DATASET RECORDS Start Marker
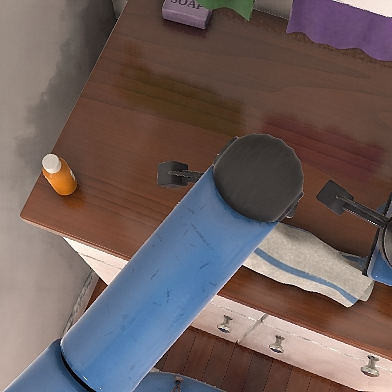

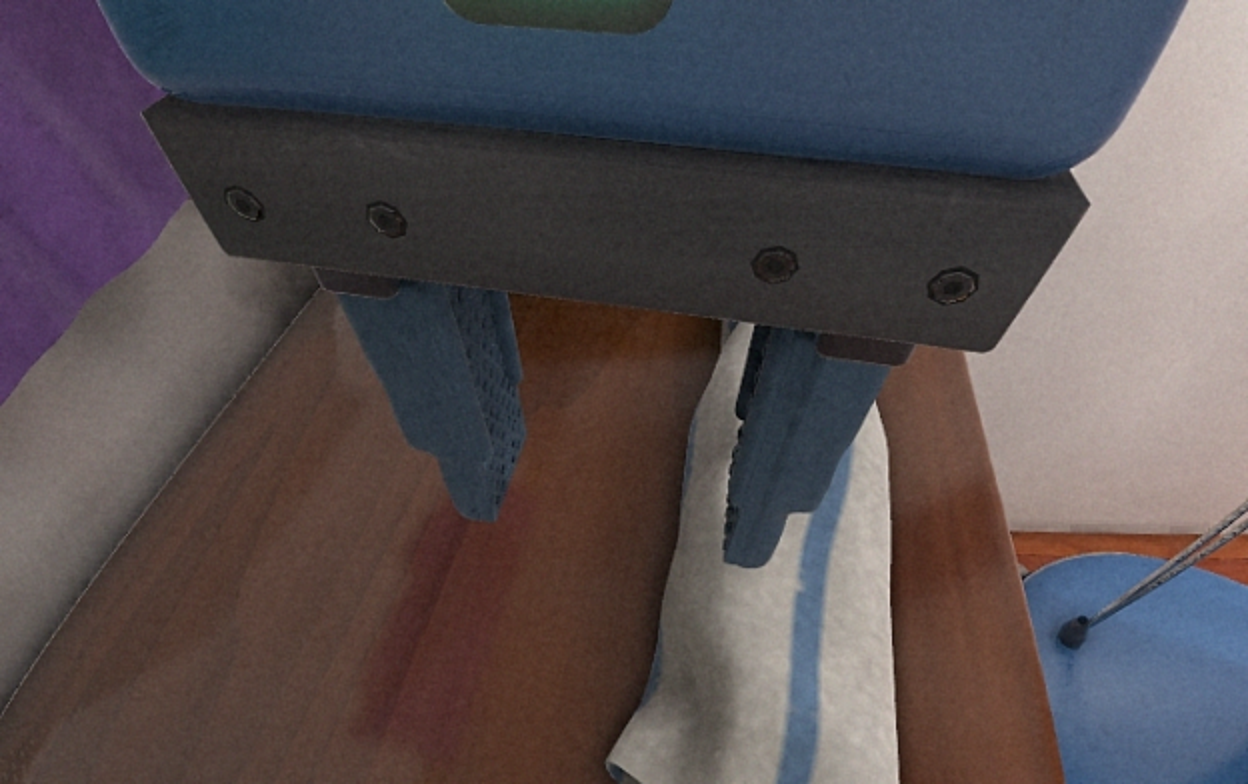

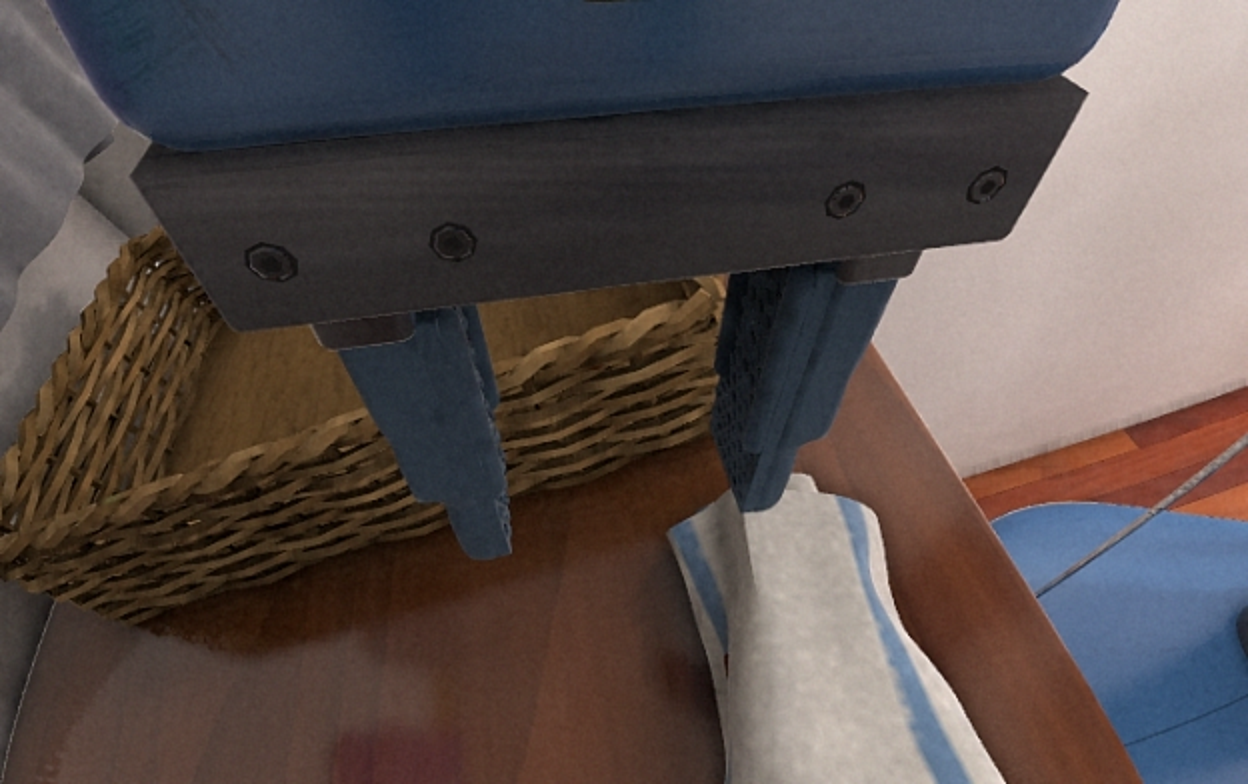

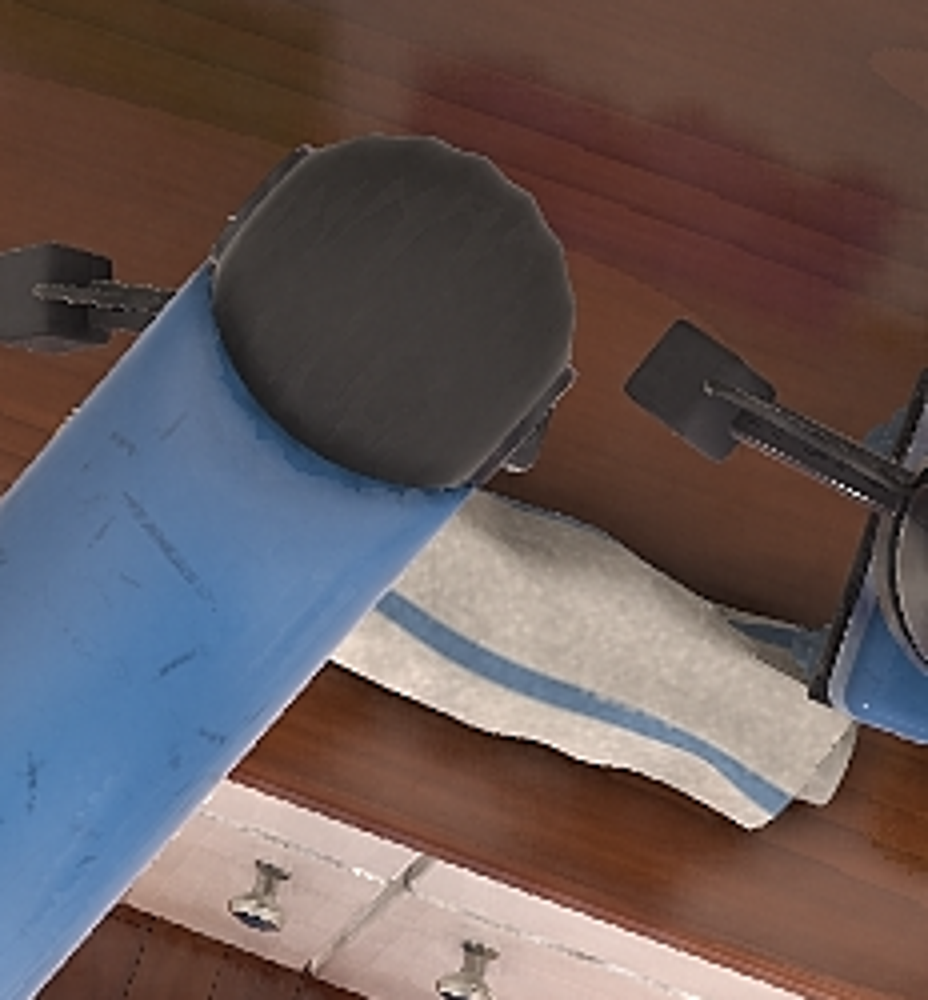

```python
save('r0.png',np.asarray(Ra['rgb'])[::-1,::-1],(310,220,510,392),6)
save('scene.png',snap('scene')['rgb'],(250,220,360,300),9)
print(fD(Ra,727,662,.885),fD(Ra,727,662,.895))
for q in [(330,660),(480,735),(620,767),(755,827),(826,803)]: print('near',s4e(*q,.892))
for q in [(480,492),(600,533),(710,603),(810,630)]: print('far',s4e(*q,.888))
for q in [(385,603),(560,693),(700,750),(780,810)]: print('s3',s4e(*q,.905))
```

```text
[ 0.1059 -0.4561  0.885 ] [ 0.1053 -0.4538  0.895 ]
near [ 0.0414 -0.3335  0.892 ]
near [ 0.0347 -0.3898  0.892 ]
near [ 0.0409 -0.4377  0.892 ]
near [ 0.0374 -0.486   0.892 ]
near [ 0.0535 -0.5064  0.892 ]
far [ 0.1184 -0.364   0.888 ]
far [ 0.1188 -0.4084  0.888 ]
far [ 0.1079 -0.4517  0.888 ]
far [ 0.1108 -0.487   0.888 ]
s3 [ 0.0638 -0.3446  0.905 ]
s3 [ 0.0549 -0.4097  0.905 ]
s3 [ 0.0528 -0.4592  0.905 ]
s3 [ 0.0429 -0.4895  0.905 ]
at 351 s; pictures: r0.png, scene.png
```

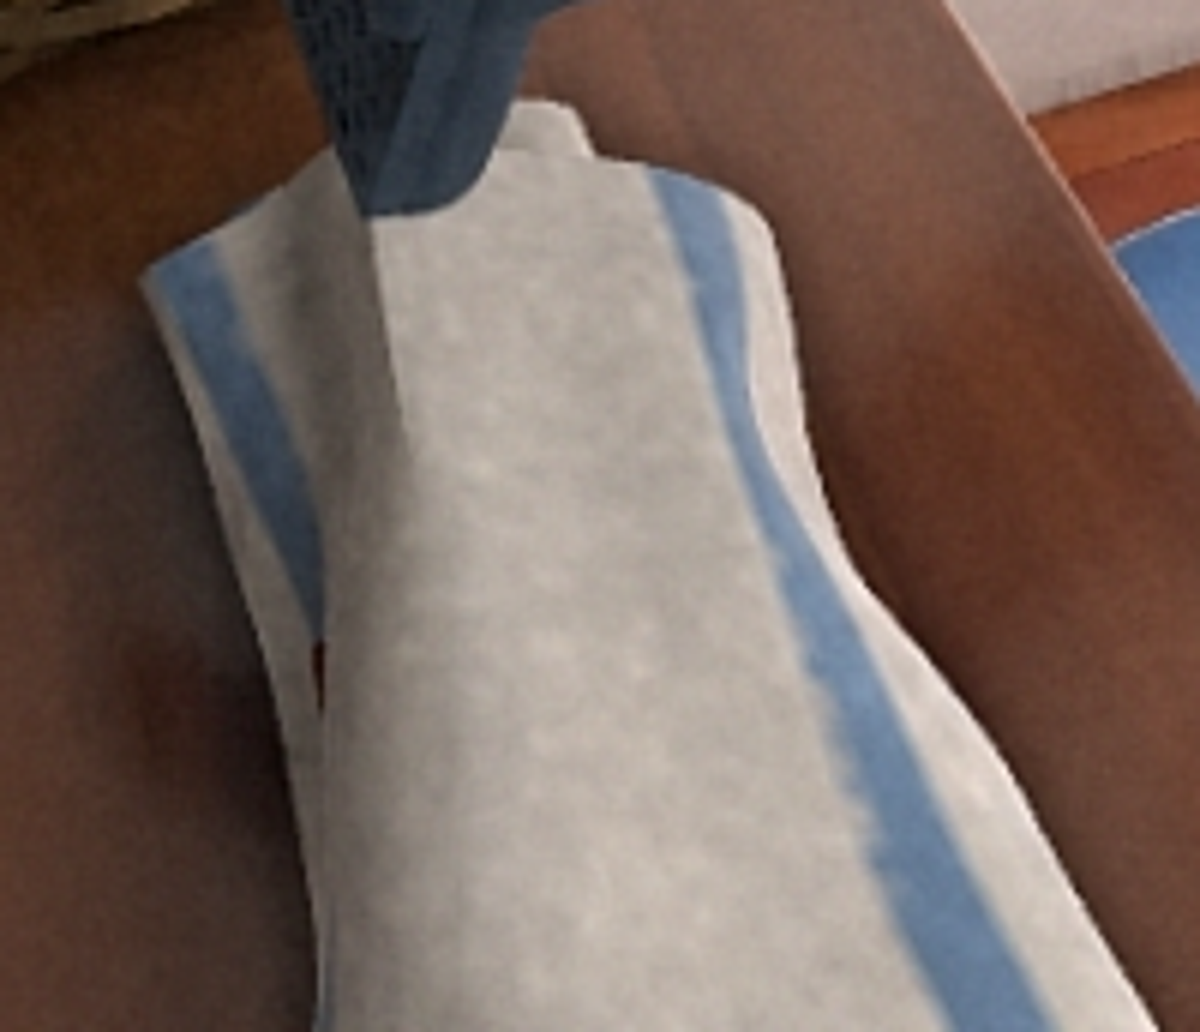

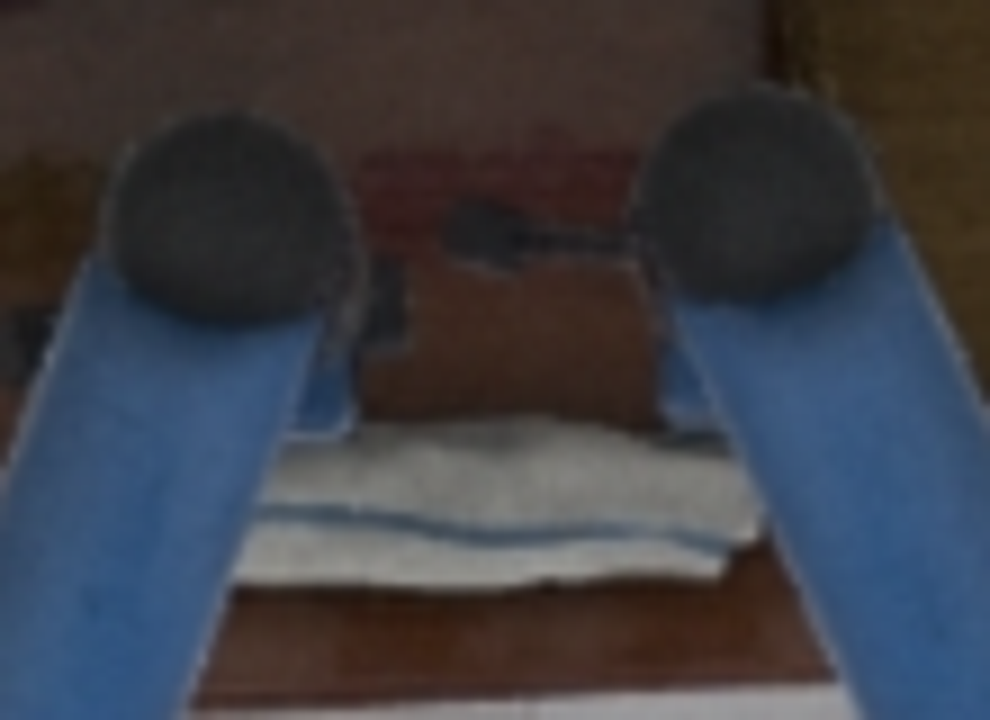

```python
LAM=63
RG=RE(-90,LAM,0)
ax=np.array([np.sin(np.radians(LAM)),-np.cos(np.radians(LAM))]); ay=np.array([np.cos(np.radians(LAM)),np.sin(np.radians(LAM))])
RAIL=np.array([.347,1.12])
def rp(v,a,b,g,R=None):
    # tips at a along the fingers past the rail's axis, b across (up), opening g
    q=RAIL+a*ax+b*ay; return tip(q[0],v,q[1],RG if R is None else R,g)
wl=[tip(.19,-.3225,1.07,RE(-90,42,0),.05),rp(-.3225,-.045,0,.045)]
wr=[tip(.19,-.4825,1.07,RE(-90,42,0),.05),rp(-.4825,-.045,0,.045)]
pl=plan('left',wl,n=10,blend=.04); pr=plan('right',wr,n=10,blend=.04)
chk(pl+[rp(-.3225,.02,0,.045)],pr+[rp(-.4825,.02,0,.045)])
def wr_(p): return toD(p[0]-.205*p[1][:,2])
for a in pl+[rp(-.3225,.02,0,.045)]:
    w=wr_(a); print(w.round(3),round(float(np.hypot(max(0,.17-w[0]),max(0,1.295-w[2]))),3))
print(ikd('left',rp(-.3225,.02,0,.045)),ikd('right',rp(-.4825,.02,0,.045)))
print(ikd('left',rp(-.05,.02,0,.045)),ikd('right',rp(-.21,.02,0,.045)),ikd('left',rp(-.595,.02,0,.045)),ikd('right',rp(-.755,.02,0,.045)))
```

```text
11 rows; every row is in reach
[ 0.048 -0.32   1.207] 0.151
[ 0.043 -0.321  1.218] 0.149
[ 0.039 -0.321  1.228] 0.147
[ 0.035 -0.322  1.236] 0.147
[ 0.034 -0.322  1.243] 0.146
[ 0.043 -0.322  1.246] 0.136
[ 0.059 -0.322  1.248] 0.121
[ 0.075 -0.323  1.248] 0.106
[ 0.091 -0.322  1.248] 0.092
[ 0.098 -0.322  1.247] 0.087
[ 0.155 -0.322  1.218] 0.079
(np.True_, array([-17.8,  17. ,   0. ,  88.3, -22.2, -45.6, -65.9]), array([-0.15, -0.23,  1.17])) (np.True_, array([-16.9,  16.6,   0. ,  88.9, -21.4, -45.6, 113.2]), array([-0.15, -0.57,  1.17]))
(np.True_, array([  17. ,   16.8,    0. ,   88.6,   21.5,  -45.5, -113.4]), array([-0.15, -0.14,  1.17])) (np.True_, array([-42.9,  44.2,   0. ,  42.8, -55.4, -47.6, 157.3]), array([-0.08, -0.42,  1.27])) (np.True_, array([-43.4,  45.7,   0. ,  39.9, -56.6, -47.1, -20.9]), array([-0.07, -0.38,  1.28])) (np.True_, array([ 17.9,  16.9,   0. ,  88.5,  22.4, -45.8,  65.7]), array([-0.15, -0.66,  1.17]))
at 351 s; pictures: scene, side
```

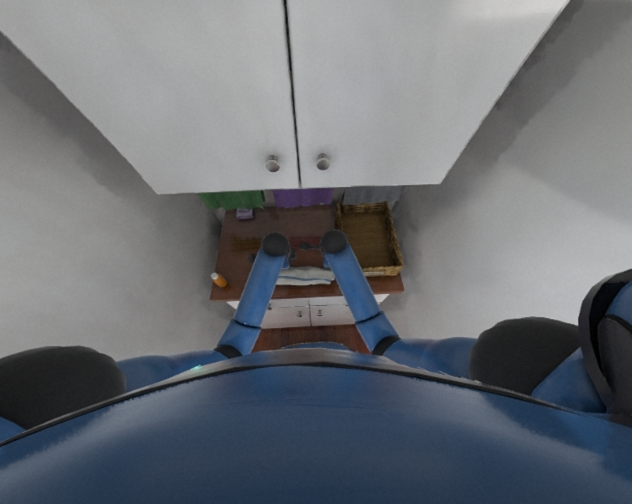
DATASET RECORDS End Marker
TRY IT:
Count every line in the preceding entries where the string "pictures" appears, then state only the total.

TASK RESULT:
2